A History of Co-Dependency:
INCO and New Caledonia in the 20th Century
Abstract
The International Nickel Company of Canada (INCO), founded in 1902, spent the early part of the 20th century threatening to abandon the extensive nickel deposits around Sudbury, Canada, in the process of helping it dominate the nickel industry, in favour of mining nickel in New Caledonia if the government of Ontario insisted that the company refine its nickel domestically rather than in the United States. By the end of the 20th century, INCO was desperately trying to develop a laterite mining and refining project at Goro, New Caledonia, that it hoped would cement the company’s future, maybe even restore some of the global dominance it had lost since the 1950s.
From Ontario’s ‘Nickel Question’ to 1917 through the market sharing agreements with Société Le Nickel in the 1930s, INCO’s rescue of New Caledonia’s nickel industry during the Second World War, New Caledonia’s nickel question in the 1960s, the Tiebaghi interregnum of the 1980s, and the pursuit of the Goro project in the 1990s and early 2000s, INCO and the South Pacific territory shared a deeply, if not always directly or even happily, intertwined history over the course of the 20th century. Co-dependent relationships don’t always work out well, however, for either party.

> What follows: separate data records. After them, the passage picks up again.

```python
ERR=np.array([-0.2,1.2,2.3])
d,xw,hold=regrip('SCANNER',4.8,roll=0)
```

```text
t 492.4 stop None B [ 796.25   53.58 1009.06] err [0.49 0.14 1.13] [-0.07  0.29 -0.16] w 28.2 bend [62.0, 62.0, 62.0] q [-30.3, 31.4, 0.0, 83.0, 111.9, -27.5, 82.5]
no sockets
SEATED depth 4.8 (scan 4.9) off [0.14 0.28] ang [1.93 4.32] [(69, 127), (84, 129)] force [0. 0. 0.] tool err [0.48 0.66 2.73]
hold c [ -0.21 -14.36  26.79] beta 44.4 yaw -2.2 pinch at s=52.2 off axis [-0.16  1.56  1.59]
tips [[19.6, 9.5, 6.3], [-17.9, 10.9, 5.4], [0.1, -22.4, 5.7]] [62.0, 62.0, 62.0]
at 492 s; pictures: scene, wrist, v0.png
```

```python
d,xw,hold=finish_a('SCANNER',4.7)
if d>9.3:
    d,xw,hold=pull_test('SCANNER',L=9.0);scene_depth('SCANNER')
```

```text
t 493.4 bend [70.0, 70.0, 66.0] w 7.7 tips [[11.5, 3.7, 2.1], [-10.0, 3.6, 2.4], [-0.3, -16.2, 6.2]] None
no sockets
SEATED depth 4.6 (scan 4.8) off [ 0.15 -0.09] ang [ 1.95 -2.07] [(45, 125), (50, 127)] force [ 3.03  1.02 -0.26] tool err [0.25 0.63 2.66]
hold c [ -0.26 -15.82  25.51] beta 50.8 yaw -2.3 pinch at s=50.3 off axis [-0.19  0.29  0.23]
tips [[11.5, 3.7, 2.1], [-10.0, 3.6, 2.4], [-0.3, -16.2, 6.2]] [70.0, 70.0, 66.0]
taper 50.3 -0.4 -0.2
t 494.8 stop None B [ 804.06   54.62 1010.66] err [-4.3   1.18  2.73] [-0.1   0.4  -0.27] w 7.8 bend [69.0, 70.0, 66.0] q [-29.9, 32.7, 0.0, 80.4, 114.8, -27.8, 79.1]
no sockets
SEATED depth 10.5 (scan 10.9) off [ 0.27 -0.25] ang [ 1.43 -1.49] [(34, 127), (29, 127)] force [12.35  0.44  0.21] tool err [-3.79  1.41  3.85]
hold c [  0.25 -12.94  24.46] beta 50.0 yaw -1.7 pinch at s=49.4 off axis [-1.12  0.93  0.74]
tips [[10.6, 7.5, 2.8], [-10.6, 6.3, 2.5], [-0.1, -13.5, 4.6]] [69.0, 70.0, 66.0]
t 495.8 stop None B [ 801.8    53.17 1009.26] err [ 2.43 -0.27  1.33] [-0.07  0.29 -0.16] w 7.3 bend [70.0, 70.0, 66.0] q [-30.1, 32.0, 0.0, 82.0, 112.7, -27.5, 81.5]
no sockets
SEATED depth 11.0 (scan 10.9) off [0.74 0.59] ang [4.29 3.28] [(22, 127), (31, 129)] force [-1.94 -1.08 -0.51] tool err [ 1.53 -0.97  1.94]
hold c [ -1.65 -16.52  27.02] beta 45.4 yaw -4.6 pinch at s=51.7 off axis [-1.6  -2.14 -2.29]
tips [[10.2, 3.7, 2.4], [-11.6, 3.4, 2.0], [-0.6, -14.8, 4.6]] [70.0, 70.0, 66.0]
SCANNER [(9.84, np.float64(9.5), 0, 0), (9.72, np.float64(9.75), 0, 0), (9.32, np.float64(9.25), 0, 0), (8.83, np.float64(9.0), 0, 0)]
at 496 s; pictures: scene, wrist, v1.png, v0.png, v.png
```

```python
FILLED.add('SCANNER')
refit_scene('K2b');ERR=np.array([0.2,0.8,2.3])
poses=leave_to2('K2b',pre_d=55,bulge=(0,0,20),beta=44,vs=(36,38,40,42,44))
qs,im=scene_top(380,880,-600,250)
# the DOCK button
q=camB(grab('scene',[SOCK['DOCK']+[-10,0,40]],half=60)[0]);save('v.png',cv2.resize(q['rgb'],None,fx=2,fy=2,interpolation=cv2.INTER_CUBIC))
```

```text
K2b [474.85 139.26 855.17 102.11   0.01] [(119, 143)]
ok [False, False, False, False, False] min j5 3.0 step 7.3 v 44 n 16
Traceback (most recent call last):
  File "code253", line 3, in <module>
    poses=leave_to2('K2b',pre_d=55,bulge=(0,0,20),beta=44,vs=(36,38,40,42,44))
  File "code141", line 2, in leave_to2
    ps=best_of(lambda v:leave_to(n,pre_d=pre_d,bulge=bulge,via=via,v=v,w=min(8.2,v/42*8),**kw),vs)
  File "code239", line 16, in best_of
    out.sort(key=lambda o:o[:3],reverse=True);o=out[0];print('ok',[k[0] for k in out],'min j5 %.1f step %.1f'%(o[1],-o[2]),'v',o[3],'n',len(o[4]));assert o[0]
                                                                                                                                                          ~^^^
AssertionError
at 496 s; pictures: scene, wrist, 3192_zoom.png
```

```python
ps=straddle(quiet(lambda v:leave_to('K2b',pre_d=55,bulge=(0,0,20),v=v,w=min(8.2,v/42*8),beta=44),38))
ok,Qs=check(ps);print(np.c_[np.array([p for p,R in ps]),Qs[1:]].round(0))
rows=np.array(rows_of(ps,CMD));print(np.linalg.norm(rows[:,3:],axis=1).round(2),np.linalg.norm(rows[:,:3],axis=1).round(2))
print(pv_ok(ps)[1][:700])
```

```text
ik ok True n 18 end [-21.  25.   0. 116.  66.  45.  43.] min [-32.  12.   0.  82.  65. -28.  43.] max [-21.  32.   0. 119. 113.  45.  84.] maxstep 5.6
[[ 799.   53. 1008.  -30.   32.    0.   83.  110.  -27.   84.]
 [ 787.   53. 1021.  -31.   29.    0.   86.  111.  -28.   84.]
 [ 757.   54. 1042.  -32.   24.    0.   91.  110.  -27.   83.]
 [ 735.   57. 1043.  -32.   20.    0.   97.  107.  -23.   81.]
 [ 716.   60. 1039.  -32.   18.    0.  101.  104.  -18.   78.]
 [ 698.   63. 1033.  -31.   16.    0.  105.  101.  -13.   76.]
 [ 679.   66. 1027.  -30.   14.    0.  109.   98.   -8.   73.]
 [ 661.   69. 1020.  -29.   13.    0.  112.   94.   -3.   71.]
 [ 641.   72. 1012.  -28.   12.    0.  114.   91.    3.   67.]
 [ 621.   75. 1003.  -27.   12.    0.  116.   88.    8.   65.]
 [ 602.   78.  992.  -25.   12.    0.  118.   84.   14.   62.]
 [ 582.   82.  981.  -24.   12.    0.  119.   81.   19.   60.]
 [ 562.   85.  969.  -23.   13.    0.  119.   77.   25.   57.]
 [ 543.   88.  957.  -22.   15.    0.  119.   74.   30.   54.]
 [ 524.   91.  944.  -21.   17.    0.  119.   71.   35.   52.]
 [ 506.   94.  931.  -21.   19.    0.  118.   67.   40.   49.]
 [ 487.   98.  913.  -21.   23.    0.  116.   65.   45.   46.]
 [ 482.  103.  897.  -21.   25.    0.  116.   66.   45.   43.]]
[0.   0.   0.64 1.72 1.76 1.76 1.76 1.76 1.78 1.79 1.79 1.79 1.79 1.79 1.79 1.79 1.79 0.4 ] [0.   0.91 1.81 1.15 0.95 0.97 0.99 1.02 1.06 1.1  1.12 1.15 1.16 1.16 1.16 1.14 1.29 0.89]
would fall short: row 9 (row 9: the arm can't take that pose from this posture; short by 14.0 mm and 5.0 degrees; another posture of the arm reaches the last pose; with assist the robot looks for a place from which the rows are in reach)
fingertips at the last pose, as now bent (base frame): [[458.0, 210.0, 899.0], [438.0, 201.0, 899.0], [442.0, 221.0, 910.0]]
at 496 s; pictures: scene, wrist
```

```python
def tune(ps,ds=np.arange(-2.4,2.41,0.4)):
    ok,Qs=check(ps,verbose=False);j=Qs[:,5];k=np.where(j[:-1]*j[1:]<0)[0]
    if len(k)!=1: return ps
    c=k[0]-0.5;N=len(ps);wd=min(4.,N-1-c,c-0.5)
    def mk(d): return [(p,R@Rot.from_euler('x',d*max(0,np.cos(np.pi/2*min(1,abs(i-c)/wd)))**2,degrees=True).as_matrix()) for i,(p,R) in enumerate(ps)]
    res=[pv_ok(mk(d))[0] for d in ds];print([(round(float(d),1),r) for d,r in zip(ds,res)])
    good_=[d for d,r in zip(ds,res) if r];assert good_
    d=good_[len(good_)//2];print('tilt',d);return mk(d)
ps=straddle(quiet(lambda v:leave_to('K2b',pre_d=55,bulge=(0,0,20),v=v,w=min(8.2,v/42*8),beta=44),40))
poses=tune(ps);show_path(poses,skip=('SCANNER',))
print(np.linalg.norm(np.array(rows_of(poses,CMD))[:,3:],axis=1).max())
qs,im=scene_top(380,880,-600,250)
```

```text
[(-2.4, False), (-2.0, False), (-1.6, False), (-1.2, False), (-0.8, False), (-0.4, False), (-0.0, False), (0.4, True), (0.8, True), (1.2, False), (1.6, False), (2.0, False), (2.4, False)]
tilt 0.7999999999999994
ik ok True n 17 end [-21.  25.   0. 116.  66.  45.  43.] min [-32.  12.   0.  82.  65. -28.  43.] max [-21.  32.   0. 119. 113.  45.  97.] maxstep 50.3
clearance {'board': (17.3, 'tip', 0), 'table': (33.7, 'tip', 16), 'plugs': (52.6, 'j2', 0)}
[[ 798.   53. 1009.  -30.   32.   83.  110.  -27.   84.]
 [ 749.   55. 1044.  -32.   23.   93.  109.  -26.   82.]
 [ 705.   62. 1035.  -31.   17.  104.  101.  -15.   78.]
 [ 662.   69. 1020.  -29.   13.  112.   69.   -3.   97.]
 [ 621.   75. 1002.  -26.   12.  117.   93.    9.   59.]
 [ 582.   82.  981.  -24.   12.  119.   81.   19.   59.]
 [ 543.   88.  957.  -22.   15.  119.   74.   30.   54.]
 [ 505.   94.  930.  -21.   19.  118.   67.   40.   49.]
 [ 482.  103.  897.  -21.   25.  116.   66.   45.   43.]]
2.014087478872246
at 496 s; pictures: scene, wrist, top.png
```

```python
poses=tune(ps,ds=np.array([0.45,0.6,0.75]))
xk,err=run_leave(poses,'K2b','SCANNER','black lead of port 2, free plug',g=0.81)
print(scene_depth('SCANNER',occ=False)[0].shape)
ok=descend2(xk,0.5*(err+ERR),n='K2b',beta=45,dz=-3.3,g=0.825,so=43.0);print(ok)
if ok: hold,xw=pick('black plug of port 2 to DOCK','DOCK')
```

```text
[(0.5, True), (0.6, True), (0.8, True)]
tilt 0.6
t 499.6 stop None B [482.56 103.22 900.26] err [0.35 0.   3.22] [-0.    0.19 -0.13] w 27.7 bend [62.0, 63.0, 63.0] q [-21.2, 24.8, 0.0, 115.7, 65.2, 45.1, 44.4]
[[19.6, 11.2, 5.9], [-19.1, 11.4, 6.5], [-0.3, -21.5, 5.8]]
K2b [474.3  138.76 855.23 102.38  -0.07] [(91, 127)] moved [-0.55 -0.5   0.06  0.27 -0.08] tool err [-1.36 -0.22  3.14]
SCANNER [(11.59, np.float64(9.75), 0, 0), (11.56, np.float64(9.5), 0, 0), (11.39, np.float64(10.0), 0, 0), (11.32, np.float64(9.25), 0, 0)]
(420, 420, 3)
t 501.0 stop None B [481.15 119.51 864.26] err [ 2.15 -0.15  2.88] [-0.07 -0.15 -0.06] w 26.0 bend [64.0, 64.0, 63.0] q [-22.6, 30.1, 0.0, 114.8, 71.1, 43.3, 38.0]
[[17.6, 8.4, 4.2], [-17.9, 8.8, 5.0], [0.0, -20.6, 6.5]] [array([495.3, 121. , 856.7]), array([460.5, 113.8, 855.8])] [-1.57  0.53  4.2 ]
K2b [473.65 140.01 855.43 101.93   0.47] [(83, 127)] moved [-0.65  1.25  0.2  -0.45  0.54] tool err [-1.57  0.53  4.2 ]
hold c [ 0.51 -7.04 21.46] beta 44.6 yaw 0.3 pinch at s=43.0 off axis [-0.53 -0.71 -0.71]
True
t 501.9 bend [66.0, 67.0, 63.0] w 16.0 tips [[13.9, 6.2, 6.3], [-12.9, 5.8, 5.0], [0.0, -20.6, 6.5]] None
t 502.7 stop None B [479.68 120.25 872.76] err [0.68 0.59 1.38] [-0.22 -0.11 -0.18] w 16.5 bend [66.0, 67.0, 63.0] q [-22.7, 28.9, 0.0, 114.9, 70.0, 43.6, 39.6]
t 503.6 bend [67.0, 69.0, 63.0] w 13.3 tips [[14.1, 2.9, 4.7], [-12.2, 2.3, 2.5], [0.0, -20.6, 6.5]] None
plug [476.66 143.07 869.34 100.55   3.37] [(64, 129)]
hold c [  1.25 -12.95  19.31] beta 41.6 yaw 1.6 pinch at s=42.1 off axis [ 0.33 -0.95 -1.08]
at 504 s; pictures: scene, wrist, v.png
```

This paper explores the twists and turns of the connections between INCO and New Caledonia during the 20th century, with a focus on the period from the 1960s to the 1990s when what could have been a promising and beneficial relationship helped set the stage for disappointment for INCO as well as New Caledonians, with some surprising collateral implications for Canada and Canadians to boot.

Biography
Robin Gendron is a Professor of History at Nipissing University in North Bay, Ontario. He taught at universities in Alberta, British Columbia, Minnesota, Morocco, and Nova Scotia before joining Nipissing University in 2007. An international historian with interests in the international activities of Canadian resource companies, he is currently revising a book manuscript on INCO and New Caledonia in the 20th century. He has also written a book on Canada’s relations with France and French African countries, co-edited a collection on the global bauxite industry, and numerous articles on Canadian foreign relations and international history.